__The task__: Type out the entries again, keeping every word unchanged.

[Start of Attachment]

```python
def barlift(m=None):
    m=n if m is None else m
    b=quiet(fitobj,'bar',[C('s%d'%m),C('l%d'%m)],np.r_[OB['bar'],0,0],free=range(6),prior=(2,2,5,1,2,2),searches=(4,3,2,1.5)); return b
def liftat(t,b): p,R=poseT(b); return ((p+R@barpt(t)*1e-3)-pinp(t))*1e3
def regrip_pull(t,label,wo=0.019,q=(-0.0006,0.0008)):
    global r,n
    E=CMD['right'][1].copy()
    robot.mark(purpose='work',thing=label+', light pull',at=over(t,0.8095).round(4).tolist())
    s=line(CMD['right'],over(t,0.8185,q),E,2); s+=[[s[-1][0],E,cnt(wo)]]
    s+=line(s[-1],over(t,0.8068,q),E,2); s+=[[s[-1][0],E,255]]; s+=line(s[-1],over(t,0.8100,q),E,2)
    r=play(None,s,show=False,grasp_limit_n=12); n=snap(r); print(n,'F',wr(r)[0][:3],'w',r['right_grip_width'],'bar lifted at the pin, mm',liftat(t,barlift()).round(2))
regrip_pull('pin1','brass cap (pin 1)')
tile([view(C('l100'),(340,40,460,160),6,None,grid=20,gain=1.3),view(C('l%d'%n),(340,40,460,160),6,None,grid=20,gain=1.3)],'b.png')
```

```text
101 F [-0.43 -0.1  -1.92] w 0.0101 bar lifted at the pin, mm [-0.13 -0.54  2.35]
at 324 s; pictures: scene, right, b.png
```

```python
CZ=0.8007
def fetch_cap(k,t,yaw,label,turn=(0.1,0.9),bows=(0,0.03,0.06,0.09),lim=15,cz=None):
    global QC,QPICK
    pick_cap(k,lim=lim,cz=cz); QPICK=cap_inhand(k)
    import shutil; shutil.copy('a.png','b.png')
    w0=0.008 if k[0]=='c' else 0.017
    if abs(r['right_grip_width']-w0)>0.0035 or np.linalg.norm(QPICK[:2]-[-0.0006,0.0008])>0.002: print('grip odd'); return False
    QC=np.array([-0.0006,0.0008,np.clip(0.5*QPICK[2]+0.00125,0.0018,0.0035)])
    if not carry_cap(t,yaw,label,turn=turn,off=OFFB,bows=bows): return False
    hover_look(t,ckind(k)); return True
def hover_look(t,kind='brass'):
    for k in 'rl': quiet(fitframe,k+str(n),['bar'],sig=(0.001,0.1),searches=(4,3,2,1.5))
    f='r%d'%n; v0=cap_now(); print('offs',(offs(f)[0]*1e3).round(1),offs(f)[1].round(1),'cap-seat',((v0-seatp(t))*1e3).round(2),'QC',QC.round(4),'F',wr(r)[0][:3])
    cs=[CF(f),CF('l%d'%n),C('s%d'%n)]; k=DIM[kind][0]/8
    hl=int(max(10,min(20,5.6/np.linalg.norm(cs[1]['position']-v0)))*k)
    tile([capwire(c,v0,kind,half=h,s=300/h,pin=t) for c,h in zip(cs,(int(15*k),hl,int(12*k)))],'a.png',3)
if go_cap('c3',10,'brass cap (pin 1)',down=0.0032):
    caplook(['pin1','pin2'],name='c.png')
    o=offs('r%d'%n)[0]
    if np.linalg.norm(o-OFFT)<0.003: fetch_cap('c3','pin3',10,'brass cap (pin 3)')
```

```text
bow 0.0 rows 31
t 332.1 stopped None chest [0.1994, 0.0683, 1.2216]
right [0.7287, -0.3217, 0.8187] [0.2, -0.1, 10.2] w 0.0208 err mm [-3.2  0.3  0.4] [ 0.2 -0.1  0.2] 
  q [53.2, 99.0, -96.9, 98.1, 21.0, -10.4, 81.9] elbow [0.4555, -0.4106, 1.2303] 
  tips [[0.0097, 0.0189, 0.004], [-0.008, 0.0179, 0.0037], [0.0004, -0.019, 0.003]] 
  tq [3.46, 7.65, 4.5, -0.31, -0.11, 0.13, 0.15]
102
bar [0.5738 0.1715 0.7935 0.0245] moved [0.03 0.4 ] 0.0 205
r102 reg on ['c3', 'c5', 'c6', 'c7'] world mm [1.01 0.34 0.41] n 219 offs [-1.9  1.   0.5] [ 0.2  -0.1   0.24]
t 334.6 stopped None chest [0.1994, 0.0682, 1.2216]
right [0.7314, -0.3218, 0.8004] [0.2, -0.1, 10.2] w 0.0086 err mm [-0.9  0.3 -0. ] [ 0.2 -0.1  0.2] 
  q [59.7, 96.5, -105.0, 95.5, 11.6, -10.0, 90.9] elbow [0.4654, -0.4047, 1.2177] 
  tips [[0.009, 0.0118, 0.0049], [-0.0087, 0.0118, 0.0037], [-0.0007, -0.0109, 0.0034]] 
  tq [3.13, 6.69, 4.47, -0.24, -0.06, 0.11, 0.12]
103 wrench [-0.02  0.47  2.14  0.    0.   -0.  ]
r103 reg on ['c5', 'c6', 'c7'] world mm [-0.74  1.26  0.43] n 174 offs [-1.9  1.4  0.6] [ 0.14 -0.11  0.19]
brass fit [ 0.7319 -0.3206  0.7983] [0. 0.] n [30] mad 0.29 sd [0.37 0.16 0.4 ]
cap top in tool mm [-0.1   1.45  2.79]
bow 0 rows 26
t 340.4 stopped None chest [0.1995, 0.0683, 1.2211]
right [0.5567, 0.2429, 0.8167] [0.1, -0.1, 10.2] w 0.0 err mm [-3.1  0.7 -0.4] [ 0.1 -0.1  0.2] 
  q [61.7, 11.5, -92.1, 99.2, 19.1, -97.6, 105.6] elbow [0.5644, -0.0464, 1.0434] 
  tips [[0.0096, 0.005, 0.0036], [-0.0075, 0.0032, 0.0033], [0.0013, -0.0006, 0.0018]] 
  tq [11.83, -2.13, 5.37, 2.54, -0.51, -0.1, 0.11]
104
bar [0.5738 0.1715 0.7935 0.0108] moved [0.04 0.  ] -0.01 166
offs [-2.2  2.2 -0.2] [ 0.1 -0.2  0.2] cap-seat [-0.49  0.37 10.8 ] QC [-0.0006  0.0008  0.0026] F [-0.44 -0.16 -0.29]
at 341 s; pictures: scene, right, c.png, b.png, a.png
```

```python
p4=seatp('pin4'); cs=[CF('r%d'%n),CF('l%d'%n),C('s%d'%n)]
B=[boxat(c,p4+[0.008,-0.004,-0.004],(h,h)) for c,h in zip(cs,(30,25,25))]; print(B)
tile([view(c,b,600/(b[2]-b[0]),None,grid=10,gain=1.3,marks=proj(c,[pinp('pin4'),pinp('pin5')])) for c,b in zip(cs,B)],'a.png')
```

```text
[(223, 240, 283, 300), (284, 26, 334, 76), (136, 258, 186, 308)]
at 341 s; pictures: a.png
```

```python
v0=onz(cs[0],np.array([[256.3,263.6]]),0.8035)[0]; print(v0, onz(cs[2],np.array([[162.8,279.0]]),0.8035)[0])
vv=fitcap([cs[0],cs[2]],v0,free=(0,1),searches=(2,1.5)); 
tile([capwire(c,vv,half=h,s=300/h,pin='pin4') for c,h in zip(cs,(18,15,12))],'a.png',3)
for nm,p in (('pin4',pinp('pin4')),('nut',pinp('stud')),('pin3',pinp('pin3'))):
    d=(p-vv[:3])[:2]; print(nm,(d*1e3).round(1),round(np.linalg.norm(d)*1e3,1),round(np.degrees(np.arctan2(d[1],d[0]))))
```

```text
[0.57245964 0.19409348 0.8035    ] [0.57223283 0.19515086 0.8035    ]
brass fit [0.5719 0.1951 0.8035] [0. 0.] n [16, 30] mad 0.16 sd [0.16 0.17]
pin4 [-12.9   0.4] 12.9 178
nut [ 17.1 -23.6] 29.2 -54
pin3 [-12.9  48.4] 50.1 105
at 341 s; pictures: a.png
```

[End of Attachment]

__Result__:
```python
def barlift(m=None):
    m=n if m is None else m
    b=quiet(fitobj,'bar',[C('s%d'%m),C('l%d'%m)],np.r_[OB['bar'],0,0],free=range(6),prior=(2,2,5,1,2,2),searches=(4,3,2,1.5)); return b
def liftat(t,b): p,R=poseT(b); return ((p+R@barpt(t)*1e-3)-pinp(t))*1e3
def regrip_pull(t,label,wo=0.019,q=(-0.0006,0.0008)):
    global r,n
    E=CMD['right'][1].copy()
    robot.mark(purpose='work',thing=label+', light pull',at=over(t,0.8095).round(4).tolist())
    s=line(CMD['right'],over(t,0.8185,q),E,2); s+=[[s[-1][0],E,cnt(wo)]]
    s+=line(s[-1],over(t,0.8068,q),E,2); s+=[[s[-1][0],E,255]]; s+=line(s[-1],over(t,0.8100,q),E,2)
    r=play(None,s,show=False,grasp_limit_n=12); n=snap(r); print(n,'F',wr(r)[0][:3],'w',r['right_grip_width'],'bar lifted at the pin, mm',liftat(t,barlift()).round(2))
regrip_pull('pin1','brass cap (pin 1)')
tile([view(C('l100'),(340,40,460,160),6,None,grid=20,gain=1.3),view(C('l%d'%n),(340,40,460,160),6,None,grid=20,gain=1.3)],'b.png')
```

```text
101 F [-0.43 -0.1  -1.92] w 0.0101 bar lifted at the pin, mm [-0.13 -0.54  2.35]
at 324 s; pictures: scene, right, b.png
```

```python
CZ=0.8007
def fetch_cap(k,t,yaw,label,turn=(0.1,0.9),bows=(0,0.03,0.06,0.09),lim=15,cz=None):
    global QC,QPICK
    pick_cap(k,lim=lim,cz=cz); QPICK=cap_inhand(k)
    import shutil; shutil.copy('a.png','b.png')
    w0=0.008 if k[0]=='c' else 0.017
    if abs(r['right_grip_width']-w0)>0.0035 or np.linalg.norm(QPICK[:2]-[-0.0006,0.0008])>0.002: print('grip odd'); return False
    QC=np.array([-0.0006,0.0008,np.clip(0.5*QPICK[2]+0.00125,0.0018,0.0035)])
    if not carry_cap(t,yaw,label,turn=turn,off=OFFB,bows=bows): return False
    hover_look(t,ckind(k)); return True
def hover_look(t,kind='brass'):
    for k in 'rl': quiet(fitframe,k+str(n),['bar'],sig=(0.001,0.1),searches=(4,3,2,1.5))
    f='r%d'%n; v0=cap_now(); print('offs',(offs(f)[0]*1e3).round(1),offs(f)[1].round(1),'cap-seat',((v0-seatp(t))*1e3).round(2),'QC',QC.round(4),'F',wr(r)[0][:3])
    cs=[CF(f),CF('l%d'%n),C('s%d'%n)]; k=DIM[kind][0]/8
    hl=int(max(10,min(20,5.6/np.linalg.norm(cs[1]['position']-v0)))*k)
    tile([capwire(c,v0,kind,half=h,s=300/h,pin=t) for c,h in zip(cs,(int(15*k),hl,int(12*k)))],'a.png',3)
if go_cap('c3',10,'brass cap (pin 1)',down=0.0032):
    caplook(['pin1','pin2'],name='c.png')
    o=offs('r%d'%n)[0]
    if np.linalg.norm(o-OFFT)<0.003: fetch_cap('c3','pin3',10,'brass cap (pin 3)')
```

```text
bow 0.0 rows 31
t 332.1 stopped None chest [0.1994, 0.0683, 1.2216]
right [0.7287, -0.3217, 0.8187] [0.2, -0.1, 10.2] w 0.0208 err mm [-3.2  0.3  0.4] [ 0.2 -0.1  0.2] 
  q [53.2, 99.0, -96.9, 98.1, 21.0, -10.4, 81.9] elbow [0.4555, -0.4106, 1.2303] 
  tips [[0.0097, 0.0189, 0.004], [-0.008, 0.0179, 0.0037], [0.0004, -0.019, 0.003]] 
  tq [3.46, 7.65, 4.5, -0.31, -0.11, 0.13, 0.15]
102
bar [0.5738 0.1715 0.7935 0.0245] moved [0.03 0.4 ] 0.0 205
r102 reg on ['c3', 'c5', 'c6', 'c7'] world mm [1.01 0.34 0.41] n 219 offs [-1.9  1.   0.5] [ 0.2  -0.1   0.24]
t 334.6 stopped None chest [0.1994, 0.0682, 1.2216]
right [0.7314, -0.3218, 0.8004] [0.2, -0.1, 10.2] w 0.0086 err mm [-0.9  0.3 -0. ] [ 0.2 -0.1  0.2] 
  q [59.7, 96.5, -105.0, 95.5, 11.6, -10.0, 90.9] elbow [0.4654, -0.4047, 1.2177] 
  tips [[0.009, 0.0118, 0.0049], [-0.0087, 0.0118, 0.0037], [-0.0007, -0.0109, 0.0034]] 
  tq [3.13, 6.69, 4.47, -0.24, -0.06, 0.11, 0.12]
103 wrench [-0.02  0.47  2.14  0.    0.   -0.  ]
r103 reg on ['c5', 'c6', 'c7'] world mm [-0.74  1.26  0.43] n 174 offs [-1.9  1.4  0.6] [ 0.14 -0.11  0.19]
brass fit [ 0.7319 -0.3206  0.7983] [0. 0.] n [30] mad 0.29 sd [0.37 0.16 0.4 ]
cap top in tool mm [-0.1   1.45  2.79]
bow 0 rows 26
t 340.4 stopped None chest [0.1995, 0.0683, 1.2211]
right [0.5567, 0.2429, 0.8167] [0.1, -0.1, 10.2] w 0.0 err mm [-3.1  0.7 -0.4] [ 0.1 -0.1  0.2] 
  q [61.7, 11.5, -92.1, 99.2, 19.1, -97.6, 105.6] elbow [0.5644, -0.0464, 1.0434] 
  tips [[0.0096, 0.005, 0.0036], [-0.0075, 0.0032, 0.0033], [0.0013, -0.0006, 0.0018]] 
  tq [11.83, -2.13, 5.37, 2.54, -0.51, -0.1, 0.11]
104
bar [0.5738 0.1715 0.7935 0.0108] moved [0.04 0.  ] -0.01 166
offs [-2.2  2.2 -0.2] [ 0.1 -0.2  0.2] cap-seat [-0.49  0.37 10.8 ] QC [-0.0006  0.0008  0.0026] F [-0.44 -0.16 -0.29]
at 341 s; pictures: scene, right, c.png, b.png, a.png
```

```python
p4=seatp('pin4'); cs=[CF('r%d'%n),CF('l%d'%n),C('s%d'%n)]
B=[boxat(c,p4+[0.008,-0.004,-0.004],(h,h)) for c,h in zip(cs,(30,25,25))]; print(B)
tile([view(c,b,600/(b[2]-b[0]),None,grid=10,gain=1.3,marks=proj(c,[pinp('pin4'),pinp('pin5')])) for c,b in zip(cs,B)],'a.png')
```

```text
[(223, 240, 283, 300), (284, 26, 334, 76), (136, 258, 186, 308)]
at 341 s; pictures: a.png
```

```python
v0=onz(cs[0],np.array([[256.3,263.6]]),0.8035)[0]; print(v0, onz(cs[2],np.array([[162.8,279.0]]),0.8035)[0])
vv=fitcap([cs[0],cs[2]],v0,free=(0,1),searches=(2,1.5)); 
tile([capwire(c,vv,half=h,s=300/h,pin='pin4') for c,h in zip(cs,(18,15,12))],'a.png',3)
for nm,p in (('pin4',pinp('pin4')),('nut',pinp('stud')),('pin3',pinp('pin3'))):
    d=(p-vv[:3])[:2]; print(nm,(d*1e3).round(1),round(np.linalg.norm(d)*1e3,1),round(np.degrees(np.arctan2(d[1],d[0]))))
```

```text
[0.57245964 0.19409348 0.8035    ] [0.57223283 0.19515086 0.8035    ]
brass fit [0.5719 0.1951 0.8035] [0. 0.] n [16, 30] mad 0.16 sd [0.16 0.17]
pin4 [-12.9   0.4] 12.9 178
nut [ 17.1 -23.6] 29.2 -54
pin3 [-12.9  48.4] 50.1 105
at 341 s; pictures: a.png
```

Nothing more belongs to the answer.